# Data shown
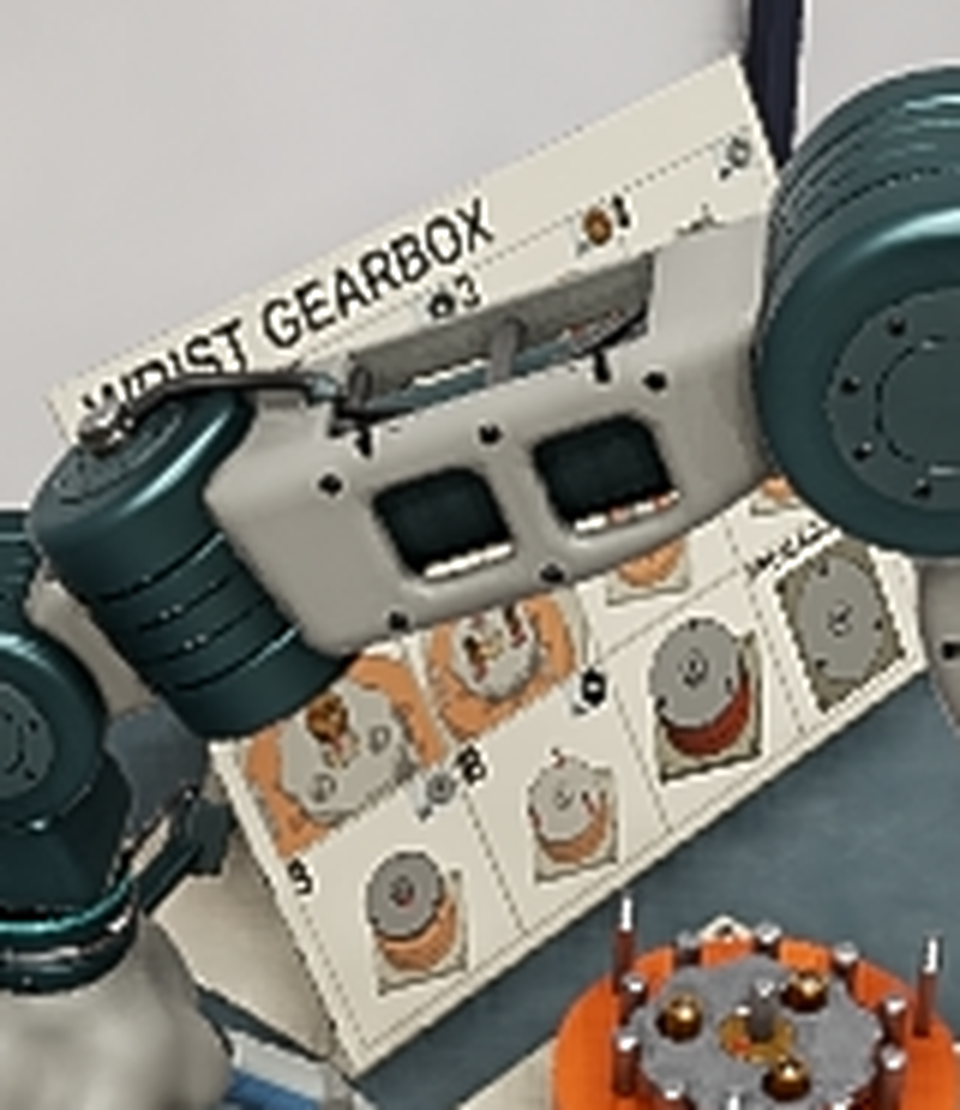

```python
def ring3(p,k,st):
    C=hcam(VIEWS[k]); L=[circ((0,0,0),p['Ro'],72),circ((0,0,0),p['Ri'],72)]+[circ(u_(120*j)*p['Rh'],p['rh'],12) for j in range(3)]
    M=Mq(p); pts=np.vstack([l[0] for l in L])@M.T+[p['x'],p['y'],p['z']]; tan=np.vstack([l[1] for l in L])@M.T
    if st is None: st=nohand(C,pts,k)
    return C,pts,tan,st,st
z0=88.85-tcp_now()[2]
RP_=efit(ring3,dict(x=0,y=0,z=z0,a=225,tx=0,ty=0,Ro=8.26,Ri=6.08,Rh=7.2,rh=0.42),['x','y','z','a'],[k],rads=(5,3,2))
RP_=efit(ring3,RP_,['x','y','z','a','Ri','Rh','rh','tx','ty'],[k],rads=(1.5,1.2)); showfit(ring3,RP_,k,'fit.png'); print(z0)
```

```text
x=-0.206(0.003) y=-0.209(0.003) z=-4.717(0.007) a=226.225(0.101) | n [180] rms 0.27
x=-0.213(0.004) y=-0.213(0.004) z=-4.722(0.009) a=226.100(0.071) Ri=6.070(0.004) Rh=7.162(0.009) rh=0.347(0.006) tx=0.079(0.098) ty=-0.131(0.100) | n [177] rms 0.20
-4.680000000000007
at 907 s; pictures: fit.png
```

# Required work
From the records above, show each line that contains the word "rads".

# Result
RP_=efit(ring3,dict(x=0,y=0,z=z0,a=225,tx=0,ty=0,Ro=8.26,Ri=6.08,Rh=7.2,rh=0.42),['x','y','z','a'],[k],rads=(5,3,2))
RP_=efit(ring3,RP_,['x','y','z','a','Ri','Rh','rh','tx','ty'],[k],rads=(1.5,1.2)); showfit(ring3,RP_,k,'fit.png'); print(z0)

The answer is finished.